By Carl
Before I begin today's piece, I want to firmly state that in no way should any of the ruminations I post in this piece be taken as a defense or plea for compassion for the perpetrators of the assaults on the women involved. I do not in any way condone or defend their behavior. I grieve for the women involved, and had I been there in person, would have done what I could to prevent the attacks.
The nexus of cases of Lara Logan, who was sexually assaulted as Egyptians celebrated the resignation of Hosni Mubarak, and the women involved in the lawsuit against the Pentagon for rapes and sexual assaults that occured in war zones, no less, as well as non-combat military functions, draws attention to one of the more odious, bilious parts of a man's psychology.
There is an undeniable connection between aggression and sex.
It seems to be innate, perhaps even genetic. That they combine so easily tells me there's some neurochemical bond that is enhanced in the brain, particularly the male brain.
One is tempted to excuse it by saying that it's genetic, that our deep ancestry, going back beyond our ape ancestors, equates conquest with, well, conquest. In order to diversify the gene pool, one had to look outside one's immediate surroundings, which usually meant incurring on some other male's turf, and that led to fights and the winner usually got the spoils, including sex with more females.
The nature of the beast, as it were.
That temptation, no matter how right it appears, is wrong (and simplistic, but that's for someone far better versed in paleopsychology than me to discourse upon.)

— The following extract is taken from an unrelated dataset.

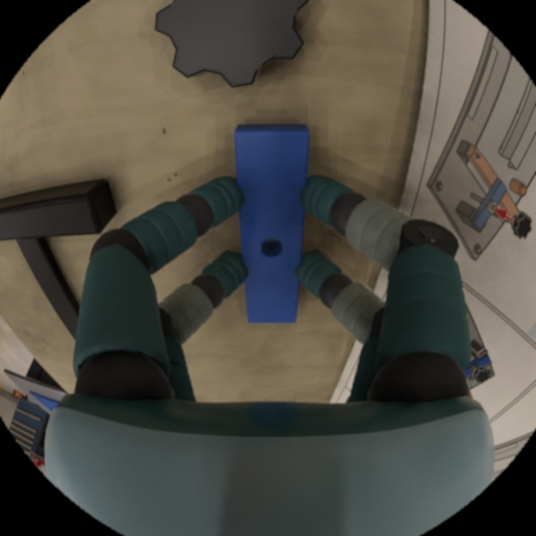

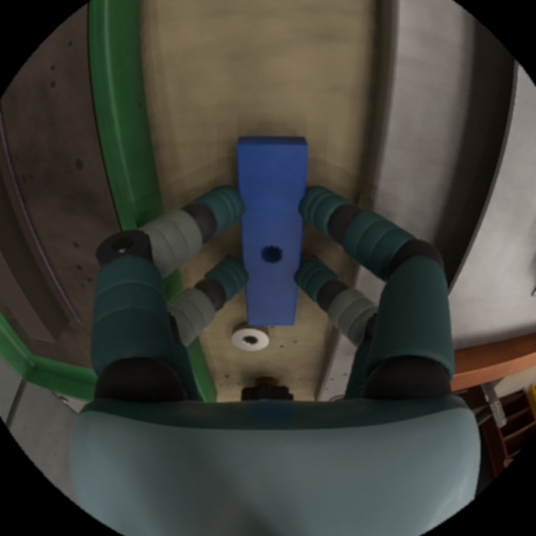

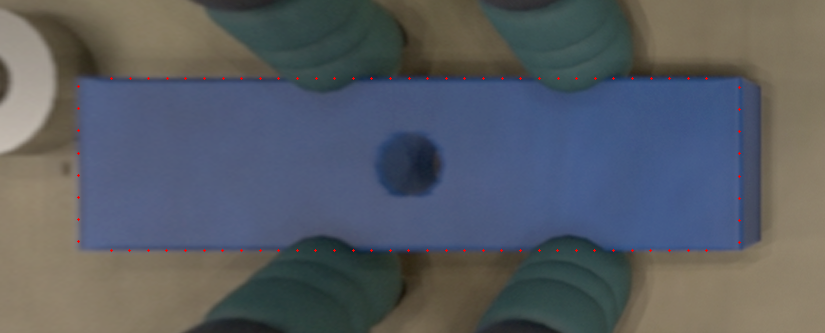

We have other genetic predispositions that we are able to overcome. For instance, it's been shown that babies are born with two fears: falling and reptiles. Yet, people skydive by the millions and goodness knows, enough people own snakes and lizards.
And people have a deathly fear of falling (like me) and reptiles (well...sort of like me).
What I'm saying is that these behaviors can and should be overcome. And perhaps I'm making too little of the fact that, in the millions...no, tens of millions...of men involved in these two stories, a small handful were guilty of not overcoming these urges.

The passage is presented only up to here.